La muerte de un tirano

 Ricardo Escalante, Texas

Contrariamente a lo que muchos creen y esperan, la muerte de grandes líderes autoritarios  produce cambios inevitables que pasan por períodos de luchas -a veces frenéticas desde temprano, a veces soterradas-, entre quienes aspiran el control del poder. Ejemplos hay muchos desde tiempos inmemoriales, pero algunos son dignos de ser recordados y hasta tenidos en cuenta a manera de lección.

Cuando en marzo de 1953 falleció el desalmado Joseph Stalin, el desconsuelo se apoderó de la Unión Soviética. Llanto, lamentos por la desaparición del “padre de los pueblos”, que con su yugo había alcanzado importantes avances económicos. Eso, sin embargo, no duró mucho porque pronto su nombre se borró de los discursos y de la publicidad oficiales, para abrir paso a una progresiva amnistía y a políticas relativamente menos brutales.

La corta enfermedad y el deceso del dictador estuvieron -como en todo gobierno totalitario-, rodeados de misterio, verdades dosificadas y mentiras descaradas. La noche del 1 de marzo había sufrido un derrame cerebral y dejó de existir el 5, pero el día 4 Radio Moscú había informado al mundo su separación temporal como jefe del Estado y del partido. La primera versión oficial decía que el accidente cerebro-vascular se presentó mientras Stalin se encontraba en su apartamento de Moscú, pero eso era falso: Estaba en su dacha de Kuntsevo.

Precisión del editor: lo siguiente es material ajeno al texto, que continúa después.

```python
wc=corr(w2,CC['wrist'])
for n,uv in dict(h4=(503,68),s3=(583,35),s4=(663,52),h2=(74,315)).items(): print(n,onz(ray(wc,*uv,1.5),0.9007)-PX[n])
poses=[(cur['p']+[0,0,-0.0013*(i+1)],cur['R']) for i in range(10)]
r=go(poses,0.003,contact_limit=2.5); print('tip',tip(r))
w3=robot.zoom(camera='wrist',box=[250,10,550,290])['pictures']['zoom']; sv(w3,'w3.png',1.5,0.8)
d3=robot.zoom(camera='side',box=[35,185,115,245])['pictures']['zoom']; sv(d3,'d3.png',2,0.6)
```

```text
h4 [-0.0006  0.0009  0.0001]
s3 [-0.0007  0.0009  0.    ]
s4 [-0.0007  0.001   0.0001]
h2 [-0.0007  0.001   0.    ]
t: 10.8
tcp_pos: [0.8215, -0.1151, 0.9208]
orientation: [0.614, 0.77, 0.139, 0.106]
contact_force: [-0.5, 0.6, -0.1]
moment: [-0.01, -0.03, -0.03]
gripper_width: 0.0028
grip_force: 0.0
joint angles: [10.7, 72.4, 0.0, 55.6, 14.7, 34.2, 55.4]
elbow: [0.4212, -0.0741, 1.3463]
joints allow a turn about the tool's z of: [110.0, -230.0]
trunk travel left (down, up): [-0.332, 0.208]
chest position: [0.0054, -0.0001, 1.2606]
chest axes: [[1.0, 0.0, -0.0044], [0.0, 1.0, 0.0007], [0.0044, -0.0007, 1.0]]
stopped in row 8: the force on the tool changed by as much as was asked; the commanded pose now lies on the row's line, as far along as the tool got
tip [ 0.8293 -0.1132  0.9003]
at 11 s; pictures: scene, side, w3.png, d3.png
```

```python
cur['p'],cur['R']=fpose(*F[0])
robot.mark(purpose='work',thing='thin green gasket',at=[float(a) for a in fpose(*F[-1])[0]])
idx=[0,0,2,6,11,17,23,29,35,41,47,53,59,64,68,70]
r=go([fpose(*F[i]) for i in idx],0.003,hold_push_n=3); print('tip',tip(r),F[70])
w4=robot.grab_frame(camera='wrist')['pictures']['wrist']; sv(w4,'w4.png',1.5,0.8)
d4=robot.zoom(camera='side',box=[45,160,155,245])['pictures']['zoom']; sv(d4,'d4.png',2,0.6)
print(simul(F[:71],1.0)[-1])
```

En ese instante el ciudadano de a pie no sospechaba algo que con disimulo venía ocurriendo: Dos hombres próximos al dictador pugnaban por ganarse sus favores.  Uno más inteligente y preparado, el otro con más astucia para jugadas políticas malévolas pero, en definitiva, ambos segundones.  El primero, Malekov, tenía cierto anclaje militar proveniente de sus nexos familiares y era amigo del temido y peligroso Beria, el jefe del aparato policial; y el otro, Nikita Kruschev, tenía trayectoria como  sindicalista minero y funcionario del partido.

La debilidad física Stalin -desconfiado de todo y de todos- saltaba a la vista desde hacía meses, a pesar de lo cual andaba en los preparativos para una purga más entre sus colaboradores.  Todos lo sabían y temblaban, se sentían impotentes. Él se había negado a admitir el deterioro de su salud, pero en el XIX Congreso del Partido Comunista por primera vez permitió que otro (Malenkov) pronunciara el discurso más importante, con el informe del Comité Central. Al mismo tiempo colocó a Kruschev en posición preeminente, al asignarle el segundo discurso, relativo a los cambios en la estructura organizativa del partido.

Dentro y fuera de la Unión Soviética, ese gesto inusual fue interpretado como la señal de que comenzaba a fomentar enfrentamientos entre aquellos incondicionales suyos, como otra jugada más para seguir gobernando sin rivales de ninguna clase y con todo el poder en sus manos. Stalin se rodeaba de gente sin especiales condiciones intelectuales, sin brillo propio, carentes de liderazgo. Era uno y único  porque había eliminado todos los controles. No tenía contrapesos. Era temido y venerado, lo que luego dio lugar a la célebre frase “culto a la personalidad”, estampada por Kruschev en el XX Congreso para destrozar por siempre la imagen del autócrata.

Malenkov  tomó tempranas ventajas con aquella posición privilegiada en el XIX Congreso del PCUS, y a él correspondió el panegírico en las fastuosas exequias del autócrata, colocándose como sucesor. Después de Stalin surgió una jefatura compartida encabezada por Malenkov, con Kruschev como segundo hombre del régimen, con el terrible Beria y otros.  La lucha continuó, con cada vez más firmes avances de Kruschev, hasta consolidar el poder en sí mismo. En el camino, Beria fue acusado de traición y ejecutado. Malenkov  fue depuesto y sindicado de traición, pero logró sobrevivir.

Es una historia larga, fascinante e imposible de resumir en pocas líneas. Llena de intrigas y miserias humanas, en un sistema que pregonaba la igualdad y la justicia entre los hombres, pero que en realidad beneficiaba a una élite corrupta e inclemente.